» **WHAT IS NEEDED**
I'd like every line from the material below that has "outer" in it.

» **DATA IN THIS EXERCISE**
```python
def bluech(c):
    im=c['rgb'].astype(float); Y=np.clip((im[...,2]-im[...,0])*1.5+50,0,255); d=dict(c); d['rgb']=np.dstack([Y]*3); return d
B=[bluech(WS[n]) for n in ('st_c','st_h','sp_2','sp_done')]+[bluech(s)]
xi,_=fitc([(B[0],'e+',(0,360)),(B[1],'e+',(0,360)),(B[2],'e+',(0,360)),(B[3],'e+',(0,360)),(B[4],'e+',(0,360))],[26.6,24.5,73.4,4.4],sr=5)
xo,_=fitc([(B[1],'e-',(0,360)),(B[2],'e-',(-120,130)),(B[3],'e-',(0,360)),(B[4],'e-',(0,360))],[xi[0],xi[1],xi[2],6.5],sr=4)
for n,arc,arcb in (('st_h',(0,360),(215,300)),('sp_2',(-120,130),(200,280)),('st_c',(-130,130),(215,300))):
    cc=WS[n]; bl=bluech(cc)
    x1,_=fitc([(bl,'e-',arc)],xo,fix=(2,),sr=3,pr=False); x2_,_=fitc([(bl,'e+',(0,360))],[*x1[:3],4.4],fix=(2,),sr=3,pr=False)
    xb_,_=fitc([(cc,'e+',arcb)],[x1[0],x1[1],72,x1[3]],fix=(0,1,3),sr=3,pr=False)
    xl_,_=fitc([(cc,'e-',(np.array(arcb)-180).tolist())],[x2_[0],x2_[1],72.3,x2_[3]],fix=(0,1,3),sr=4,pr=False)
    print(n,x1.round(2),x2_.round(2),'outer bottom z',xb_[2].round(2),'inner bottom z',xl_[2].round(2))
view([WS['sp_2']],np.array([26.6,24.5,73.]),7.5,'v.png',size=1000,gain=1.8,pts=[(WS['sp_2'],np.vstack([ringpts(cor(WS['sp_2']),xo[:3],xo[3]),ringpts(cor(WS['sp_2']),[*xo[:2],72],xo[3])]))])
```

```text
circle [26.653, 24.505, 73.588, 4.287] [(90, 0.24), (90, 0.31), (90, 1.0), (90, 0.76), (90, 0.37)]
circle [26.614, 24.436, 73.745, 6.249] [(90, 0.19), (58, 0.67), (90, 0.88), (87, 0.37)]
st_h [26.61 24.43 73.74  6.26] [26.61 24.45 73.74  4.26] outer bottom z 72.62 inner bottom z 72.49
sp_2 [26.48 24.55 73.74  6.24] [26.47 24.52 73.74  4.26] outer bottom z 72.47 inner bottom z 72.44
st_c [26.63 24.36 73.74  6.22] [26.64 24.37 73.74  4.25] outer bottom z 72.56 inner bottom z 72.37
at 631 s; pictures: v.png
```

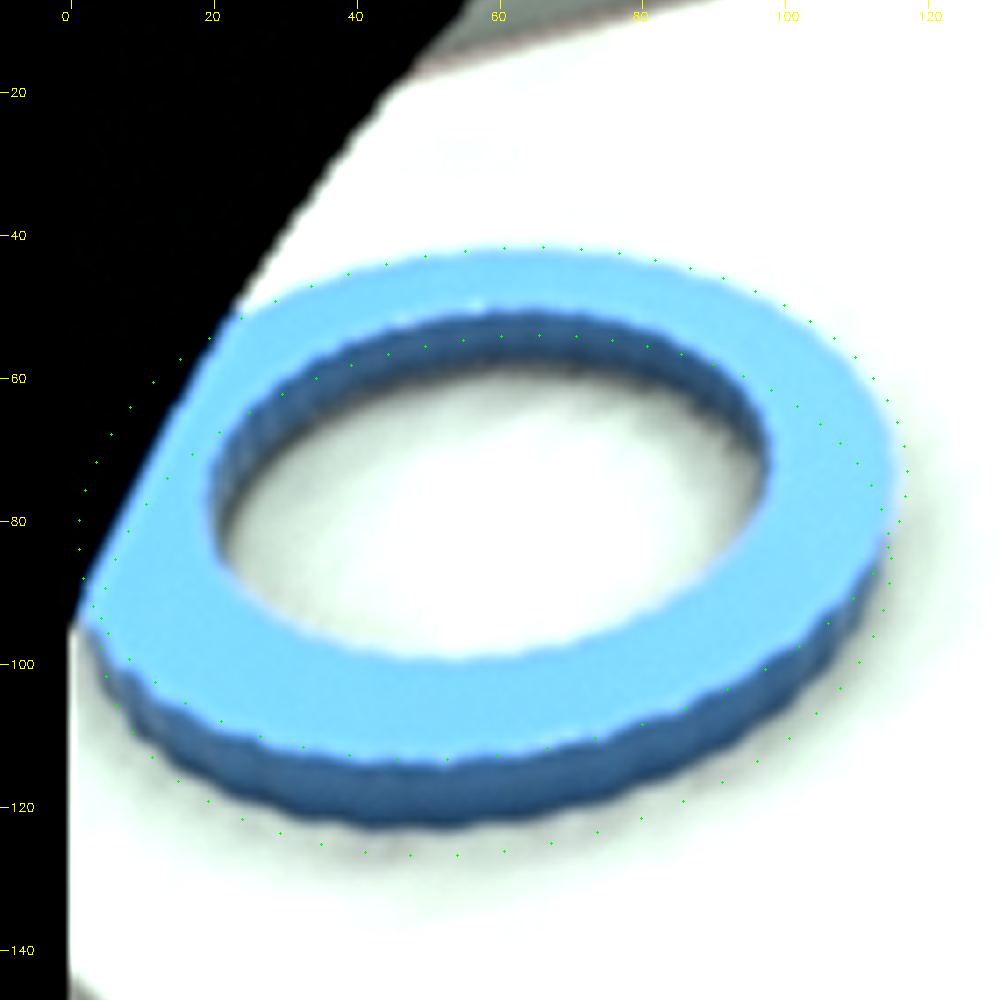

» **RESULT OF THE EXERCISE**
    print(n,x1.round(2),x2_.round(2),'outer bottom z',xb_[2].round(2),'inner bottom z',xl_[2].round(2))
st_h [26.61 24.43 73.74  6.26] [26.61 24.45 73.74  4.26] outer bottom z 72.62 inner bottom z 72.49
sp_2 [26.48 24.55 73.74  6.24] [26.47 24.52 73.74  4.26] outer bottom z 72.47 inner bottom z 72.44
st_c [26.63 24.36 73.74  6.22] [26.64 24.37 73.74  4.25] outer bottom z 72.56 inner bottom z 72.37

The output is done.